Stronger

6 2 0
                                    

Brooklyn's P.O.V.

I woke up Tuesday morning. As I prop myself up on my bed, a sharp pain flies up through my left arm. I look down and see my left wrist bandaged. I guess yesterday wasn't just a dream. In the vanity mirror in front of my bed, I can see tear stains on my face. I cried myself to sleep last night. I started to tear up again as I get up from my bed and remember what happened yesterday. The kiss, the car crash, the hospital, my parents not there. I was up til around midnight crying and my parents never came home. I check my phone and see ten missed calls from Zoe, five from Wyatt, and two from my dad. There is also five text messages from Zoe and nine from Wyatt. I press my back to my wall and slide down as I open up Zoe's messages.

Zoe:
Brooklyn, u need to listen to me

Zoe:
Brook. Please let me explain. I've tried calling u

Zoe:
Brooklyn. I didn't mean to. I should have told u

Zoe:
I need to talk to you!

Zoe:
Please let me explain.

Tears began rolling down my face. I opened up Wyatt's messages.

Wyatt:
Brooklyn, please let me explain. It was all a mistake.

Wyatt:
Brooklyn we need to talk. I need to explain. Please let me.

Wyatt:
It's not what it looked like. Things were weird and it got complicated. Please forgive me. I love you.

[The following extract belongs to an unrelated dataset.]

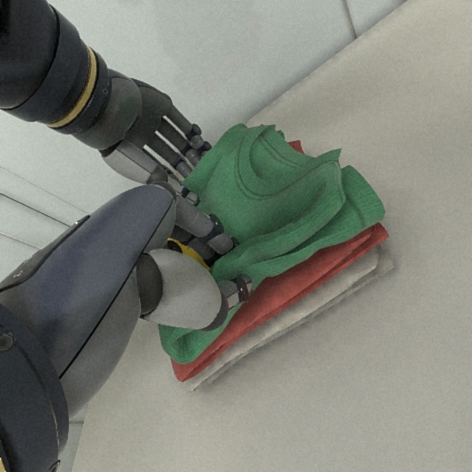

I didn't bother reading anymore messages. I'm sobbing and I don't want to see him beg for my forgiveness through text. I throw my phone onto my bed a few feet away from me. I put my hands up to my face and cry. Bad memories fill my head and it makes me cry even harder. I cry for almost and hour before I remember what Paris said yesterday.

"You need to cry, then suck it up, fix your makeup, and do some shopping. Then, you go to a buffet, eat a lot of food, go to the gym and work out. Then, you do more shopping."